The Cycle of Days and Seasons by Hood (Review)

I say that I’m frustrated by this album because it’s very easy for me to dismiss it, when a part of me knows I should be enraptured by it.
The Cycle of Days and Seasons - Hood

Why does every picture of England that I see always look like the saddest, most melancholy place on Earth? English countrysides always seem to be the most dismal places; the sky is always this sad shade of grey, the land is covered in fog, the skyline is littered with old crumbling factories and cottages overgrown with ivy and weeds.

The Cycle of Days and Seasons certainly sounds like it was recorded in such a place. It’s a minimal, sad affair. You could describe it as “mellow”, but “mellow” implies that the music is relaxing and comforting. Hood’s music is not. A sense of claustrophia and oppression lies under the surface of every song here. Not oppression in the sense that you’ll find yourself suppressing an urge to slash your wrists. Rather, it’s akin to that feeling you get in late autumn, when it feels like the sky has been grey and sunless for far too long, like you’re going to go crazy if you wake up to one more rainy morning.

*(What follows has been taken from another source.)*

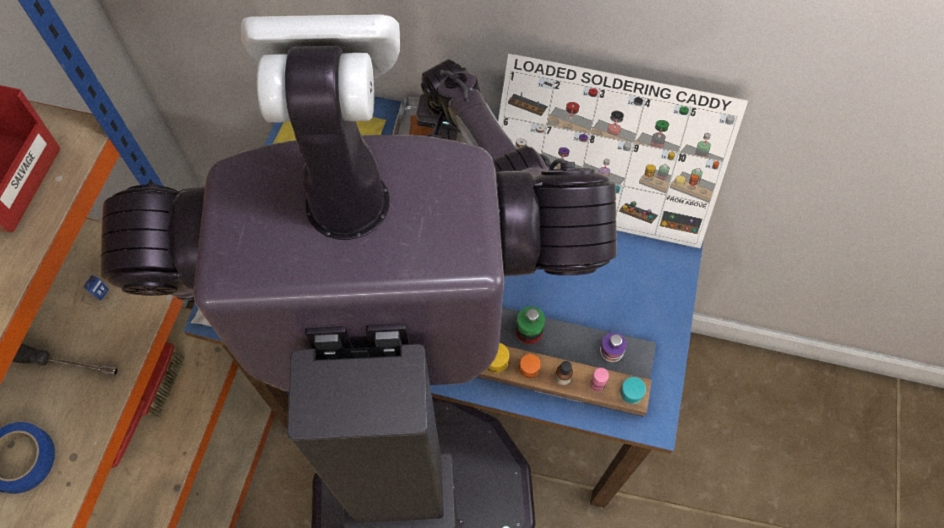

For much of the album, the songs always feel in danger of falling apart. There’s a very tenuous connection between many of the sounds you hear. Snippets of conversation and various field recordings lend an almost ordinary, everyday feel to the songs. The melody fades into the background and a single horn or piano will drone on trying to find a place to call its own. The album starts off with “Western Housing Concerns”, which sounds like standard indie-pop fare, but most indie-pop doesn’t sound like it’s slowly dying in the process. “How Can You Drag Your Body Blindly Through?” sounds like The Third Eye Foundation suffering from Seasonal Affectional Disorder in the middle of winter after trading their samplers in for a guitar, drums, and cello.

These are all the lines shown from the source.